Through focus groups with patients, family caregivers and nurses, this study explored experiences with medication administration and perceived needs for assistance. Patients and caregivers were generally unaware of errors and primarily attributed administration problems to dosage form (eg, lack of confidence in using syringes). Participants identified lack of training or education about proper administration as contributing to administration errors.
Weingart SN, Nelson J, Koethe B, et al. Cancer Med. 2020.
Using a cohort of adults diagnosed with breast, colorectal, lung or prostate cancer, this study examined the relationship between oncology-specific triggers and mortality. It found that patients with at least one trigger had a higher risk of death than patients without a trigger; this association was strongest for nonmetastatic prostate cancer and nonmetastatic colorectal cancer. Triggers most commonly associated with increased odds of mortality were bacteremia, blood transfusion, hypoxemia and nephrology consultation. These findings support the validity of cancer-specific trigger tool but additional research is needed to replicate these findings.
Oliva EM, Bowe T, Manhapra A, et al. BMJ. 2020;386:m283.
Guidelines recommend safe opioid prescribing but also warn against sudden tapering or discontinuation of opioids, which can lead to harm among patients physically dependent on the medications. Using data from the Veterans Heath Administration (VA), this observational study examined the association between opioid treatment cessation and death from overdose or suicide. Researchers found an increased risk of death from overdose or suicide regardless of the length of treatment; the risk of death increased with longer treatment duration. The authors recommend that efforts to improve opioid safety include assessing risks that may place patients at risk for overdose or suicide whether they continue or stop opioid treatment.
Mamede S, de Carvalho-Filho MA, de Faria RMD, et al. BMJ Qual Saf. 2020;29:550-559.
There is uncertainty about the effectiveness of cognitive debiasing in reducing bias that can contribute to diagnostic error. Instead of focusing on the process of reasoning, this study examined whether an intervention directed at refining knowledge of a cluster of related disease can ‘immunize’ physicians against bias. Ninety-one internal medicine residents in Brazil were randomized to one of two sets of vignettes (reflecting diseases associated with either chronic diarrhea or jaundice) and compared/contrasted alternative diagnoses. After residents encountered one case of a disease, non-immunized residents twice as likely to give that incorrect diagnosis to a different (but similar) disease, resulting in a 40% decrease in diagnostic accuracy between immunized and non-immunized physicians.

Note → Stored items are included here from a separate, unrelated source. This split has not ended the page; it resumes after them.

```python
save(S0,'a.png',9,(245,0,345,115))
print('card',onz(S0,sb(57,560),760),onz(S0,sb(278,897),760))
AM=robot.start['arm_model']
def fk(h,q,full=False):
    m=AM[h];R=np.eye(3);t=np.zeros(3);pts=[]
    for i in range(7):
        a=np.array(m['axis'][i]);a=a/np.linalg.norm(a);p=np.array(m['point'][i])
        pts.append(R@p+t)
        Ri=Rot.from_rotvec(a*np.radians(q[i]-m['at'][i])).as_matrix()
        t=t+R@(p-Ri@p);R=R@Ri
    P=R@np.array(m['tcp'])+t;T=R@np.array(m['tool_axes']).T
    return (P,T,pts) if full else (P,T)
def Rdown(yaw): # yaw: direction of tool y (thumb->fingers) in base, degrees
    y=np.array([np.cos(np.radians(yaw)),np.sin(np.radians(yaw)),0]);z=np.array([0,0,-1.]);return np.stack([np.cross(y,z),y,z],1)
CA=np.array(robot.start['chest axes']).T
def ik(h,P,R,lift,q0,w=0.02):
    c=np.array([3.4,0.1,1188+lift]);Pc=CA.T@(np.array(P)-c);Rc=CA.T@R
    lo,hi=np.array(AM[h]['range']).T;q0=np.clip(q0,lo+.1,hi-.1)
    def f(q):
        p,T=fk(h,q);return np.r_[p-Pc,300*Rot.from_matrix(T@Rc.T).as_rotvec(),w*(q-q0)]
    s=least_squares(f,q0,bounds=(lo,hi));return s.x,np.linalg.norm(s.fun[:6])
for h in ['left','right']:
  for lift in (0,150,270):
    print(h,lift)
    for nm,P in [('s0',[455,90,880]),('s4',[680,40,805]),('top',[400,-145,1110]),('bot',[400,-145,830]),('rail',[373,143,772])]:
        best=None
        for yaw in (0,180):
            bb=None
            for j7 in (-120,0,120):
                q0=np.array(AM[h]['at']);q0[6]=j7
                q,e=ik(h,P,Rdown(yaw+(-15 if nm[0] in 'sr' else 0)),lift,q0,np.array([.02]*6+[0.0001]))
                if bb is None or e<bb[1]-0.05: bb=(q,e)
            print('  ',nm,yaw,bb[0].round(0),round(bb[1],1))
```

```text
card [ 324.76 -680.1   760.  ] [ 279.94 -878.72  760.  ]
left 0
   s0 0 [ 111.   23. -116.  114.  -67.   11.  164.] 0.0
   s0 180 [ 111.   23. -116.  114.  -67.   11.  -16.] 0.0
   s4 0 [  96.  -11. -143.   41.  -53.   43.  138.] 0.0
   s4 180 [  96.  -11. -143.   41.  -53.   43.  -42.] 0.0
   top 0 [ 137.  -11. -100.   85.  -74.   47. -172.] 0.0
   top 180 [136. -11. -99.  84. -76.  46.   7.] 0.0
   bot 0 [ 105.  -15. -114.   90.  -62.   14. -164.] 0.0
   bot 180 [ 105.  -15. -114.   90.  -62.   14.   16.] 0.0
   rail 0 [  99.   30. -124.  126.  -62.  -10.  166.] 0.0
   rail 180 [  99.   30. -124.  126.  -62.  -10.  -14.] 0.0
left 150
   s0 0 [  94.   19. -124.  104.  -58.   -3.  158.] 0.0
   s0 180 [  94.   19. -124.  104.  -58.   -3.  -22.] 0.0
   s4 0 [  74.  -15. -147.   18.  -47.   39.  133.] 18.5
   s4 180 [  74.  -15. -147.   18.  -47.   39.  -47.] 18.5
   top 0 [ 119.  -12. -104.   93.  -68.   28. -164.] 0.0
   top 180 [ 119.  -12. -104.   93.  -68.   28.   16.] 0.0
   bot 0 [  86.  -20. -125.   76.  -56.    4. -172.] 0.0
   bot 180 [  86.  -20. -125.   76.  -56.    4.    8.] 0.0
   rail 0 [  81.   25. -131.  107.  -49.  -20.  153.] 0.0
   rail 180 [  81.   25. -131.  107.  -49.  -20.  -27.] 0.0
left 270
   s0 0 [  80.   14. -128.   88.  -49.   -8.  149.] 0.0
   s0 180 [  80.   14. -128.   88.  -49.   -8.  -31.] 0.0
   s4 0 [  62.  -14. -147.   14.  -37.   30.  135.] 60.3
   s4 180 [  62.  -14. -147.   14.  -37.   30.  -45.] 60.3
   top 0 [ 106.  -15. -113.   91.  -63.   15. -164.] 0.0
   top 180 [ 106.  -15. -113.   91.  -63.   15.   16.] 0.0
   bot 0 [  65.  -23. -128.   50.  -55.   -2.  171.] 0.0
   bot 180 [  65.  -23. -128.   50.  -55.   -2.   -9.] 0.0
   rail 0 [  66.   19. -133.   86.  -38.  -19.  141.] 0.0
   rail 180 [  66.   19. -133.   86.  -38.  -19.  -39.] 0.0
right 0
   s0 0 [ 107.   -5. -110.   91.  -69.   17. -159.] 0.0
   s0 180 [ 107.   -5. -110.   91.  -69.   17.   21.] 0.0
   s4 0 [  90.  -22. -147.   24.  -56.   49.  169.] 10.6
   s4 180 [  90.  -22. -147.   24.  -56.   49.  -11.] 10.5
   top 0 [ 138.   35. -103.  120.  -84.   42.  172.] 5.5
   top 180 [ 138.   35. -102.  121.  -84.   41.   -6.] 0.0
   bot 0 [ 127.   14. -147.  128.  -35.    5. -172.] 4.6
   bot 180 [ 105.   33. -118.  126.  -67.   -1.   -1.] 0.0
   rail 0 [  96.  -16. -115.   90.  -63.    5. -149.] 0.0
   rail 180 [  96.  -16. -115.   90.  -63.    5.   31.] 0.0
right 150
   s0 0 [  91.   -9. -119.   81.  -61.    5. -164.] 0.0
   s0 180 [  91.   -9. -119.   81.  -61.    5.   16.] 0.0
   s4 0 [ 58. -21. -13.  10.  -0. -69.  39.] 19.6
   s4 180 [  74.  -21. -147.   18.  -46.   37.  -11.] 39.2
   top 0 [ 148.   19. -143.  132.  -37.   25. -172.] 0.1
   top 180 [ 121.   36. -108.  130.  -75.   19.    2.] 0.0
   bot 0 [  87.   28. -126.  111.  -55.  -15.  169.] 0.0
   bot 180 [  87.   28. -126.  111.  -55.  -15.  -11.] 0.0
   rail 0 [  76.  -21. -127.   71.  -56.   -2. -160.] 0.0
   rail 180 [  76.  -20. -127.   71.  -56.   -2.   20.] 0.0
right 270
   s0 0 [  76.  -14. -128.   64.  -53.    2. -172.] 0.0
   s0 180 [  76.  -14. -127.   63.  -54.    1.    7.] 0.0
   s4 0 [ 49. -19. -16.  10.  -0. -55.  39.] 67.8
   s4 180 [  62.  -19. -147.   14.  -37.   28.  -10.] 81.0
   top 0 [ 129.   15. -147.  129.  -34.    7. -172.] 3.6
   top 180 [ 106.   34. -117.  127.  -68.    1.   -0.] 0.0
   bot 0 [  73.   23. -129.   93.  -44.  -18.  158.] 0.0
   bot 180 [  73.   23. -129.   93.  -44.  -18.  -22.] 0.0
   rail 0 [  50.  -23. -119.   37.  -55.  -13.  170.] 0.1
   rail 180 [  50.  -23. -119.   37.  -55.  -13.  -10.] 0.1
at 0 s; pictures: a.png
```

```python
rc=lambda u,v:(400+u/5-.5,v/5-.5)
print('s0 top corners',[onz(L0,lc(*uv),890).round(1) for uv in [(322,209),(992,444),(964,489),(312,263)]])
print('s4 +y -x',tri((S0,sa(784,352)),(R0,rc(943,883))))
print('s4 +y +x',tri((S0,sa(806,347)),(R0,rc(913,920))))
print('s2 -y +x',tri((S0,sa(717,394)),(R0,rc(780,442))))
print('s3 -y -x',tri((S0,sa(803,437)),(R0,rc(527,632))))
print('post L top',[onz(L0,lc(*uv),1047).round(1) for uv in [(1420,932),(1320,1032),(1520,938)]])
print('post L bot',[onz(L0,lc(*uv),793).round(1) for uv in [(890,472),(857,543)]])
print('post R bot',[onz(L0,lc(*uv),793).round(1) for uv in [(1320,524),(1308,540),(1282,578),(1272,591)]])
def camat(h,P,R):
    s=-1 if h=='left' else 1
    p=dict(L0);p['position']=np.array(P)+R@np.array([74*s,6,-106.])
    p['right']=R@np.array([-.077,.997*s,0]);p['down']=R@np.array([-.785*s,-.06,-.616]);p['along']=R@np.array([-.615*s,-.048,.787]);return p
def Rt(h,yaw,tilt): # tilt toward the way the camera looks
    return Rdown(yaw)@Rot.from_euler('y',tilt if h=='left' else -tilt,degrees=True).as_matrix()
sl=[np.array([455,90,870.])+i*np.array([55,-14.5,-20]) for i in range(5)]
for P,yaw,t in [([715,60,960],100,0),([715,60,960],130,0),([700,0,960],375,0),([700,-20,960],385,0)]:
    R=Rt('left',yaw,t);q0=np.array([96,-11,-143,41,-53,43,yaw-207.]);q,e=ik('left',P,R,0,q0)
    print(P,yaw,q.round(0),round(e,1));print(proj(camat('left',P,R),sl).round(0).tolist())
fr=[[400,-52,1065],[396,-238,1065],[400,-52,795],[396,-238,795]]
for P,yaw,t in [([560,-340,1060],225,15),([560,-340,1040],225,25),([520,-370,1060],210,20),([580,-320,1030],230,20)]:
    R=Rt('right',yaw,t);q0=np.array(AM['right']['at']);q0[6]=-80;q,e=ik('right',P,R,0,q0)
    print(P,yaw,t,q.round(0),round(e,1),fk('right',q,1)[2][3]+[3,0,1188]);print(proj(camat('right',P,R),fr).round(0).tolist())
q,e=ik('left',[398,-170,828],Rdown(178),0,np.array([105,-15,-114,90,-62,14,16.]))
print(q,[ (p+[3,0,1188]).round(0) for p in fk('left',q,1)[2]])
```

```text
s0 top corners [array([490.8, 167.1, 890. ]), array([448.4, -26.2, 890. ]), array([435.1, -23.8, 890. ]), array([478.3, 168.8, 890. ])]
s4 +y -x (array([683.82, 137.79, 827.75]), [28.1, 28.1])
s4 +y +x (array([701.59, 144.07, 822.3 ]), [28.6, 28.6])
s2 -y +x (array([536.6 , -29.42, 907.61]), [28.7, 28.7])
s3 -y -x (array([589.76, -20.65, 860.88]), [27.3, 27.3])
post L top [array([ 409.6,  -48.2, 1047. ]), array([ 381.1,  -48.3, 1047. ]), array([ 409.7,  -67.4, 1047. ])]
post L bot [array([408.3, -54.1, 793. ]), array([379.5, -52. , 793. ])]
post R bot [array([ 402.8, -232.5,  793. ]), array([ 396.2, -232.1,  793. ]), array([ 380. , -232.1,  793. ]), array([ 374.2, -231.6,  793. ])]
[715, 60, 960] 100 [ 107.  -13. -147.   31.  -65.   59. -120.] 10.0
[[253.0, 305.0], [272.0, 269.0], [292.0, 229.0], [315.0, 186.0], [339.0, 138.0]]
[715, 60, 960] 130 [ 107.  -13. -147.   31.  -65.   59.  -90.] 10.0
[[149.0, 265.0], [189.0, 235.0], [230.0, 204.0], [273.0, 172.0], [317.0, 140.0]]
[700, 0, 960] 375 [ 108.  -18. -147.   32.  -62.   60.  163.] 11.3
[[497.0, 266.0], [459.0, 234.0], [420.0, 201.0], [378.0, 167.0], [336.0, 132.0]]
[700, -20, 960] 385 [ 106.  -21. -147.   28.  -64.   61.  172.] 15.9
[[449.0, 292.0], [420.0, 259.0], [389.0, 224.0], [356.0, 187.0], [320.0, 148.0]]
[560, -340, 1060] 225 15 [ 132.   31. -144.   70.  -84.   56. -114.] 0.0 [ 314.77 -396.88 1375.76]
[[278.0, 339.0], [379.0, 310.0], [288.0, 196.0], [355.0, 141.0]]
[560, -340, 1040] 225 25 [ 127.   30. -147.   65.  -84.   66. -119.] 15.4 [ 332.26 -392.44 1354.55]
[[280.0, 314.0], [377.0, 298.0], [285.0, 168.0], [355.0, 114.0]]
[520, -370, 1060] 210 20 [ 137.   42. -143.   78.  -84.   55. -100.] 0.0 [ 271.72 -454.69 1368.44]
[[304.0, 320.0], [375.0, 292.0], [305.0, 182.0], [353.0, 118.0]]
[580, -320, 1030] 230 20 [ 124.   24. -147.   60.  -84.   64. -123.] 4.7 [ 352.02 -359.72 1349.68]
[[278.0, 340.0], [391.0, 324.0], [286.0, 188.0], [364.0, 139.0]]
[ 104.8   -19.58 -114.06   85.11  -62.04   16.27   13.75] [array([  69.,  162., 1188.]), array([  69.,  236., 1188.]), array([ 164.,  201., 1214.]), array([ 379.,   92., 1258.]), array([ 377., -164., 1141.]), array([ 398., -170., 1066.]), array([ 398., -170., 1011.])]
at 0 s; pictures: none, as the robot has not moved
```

Owen-Smith A, Stewart C, Sesay MM, et al. BMC Psych. 2020;20:40.
Prescription opioids are associated with an increased risk of adverse drug events and individual’s underlying mental health conditions may be more likely to be prescribed long-term opioid therapy. This study examined opioid treatment patterns among individuals with schizophrenia, bipolar disorder, or major depressive disorder (MDD) and found that having a diagnosis of bipolar disorder or MDD was associated with increased odds of receiving chronic opioid mediations, whereas a diagnosis of schizophrenia was not.
Hajibandeh S, Hajibandeh S, Satyadas T. The Surgeon. 2019;18:231-240.
Differences in weekend care for inpatients have been reported; however, the patient safety implications of the weekend effect are unclear. This meta-analysis pooled data from over 390,000 patients and found there was a higher risk of postoperative mortality among patients undergoing emergency general surgery on the weekends in the United States and Europe.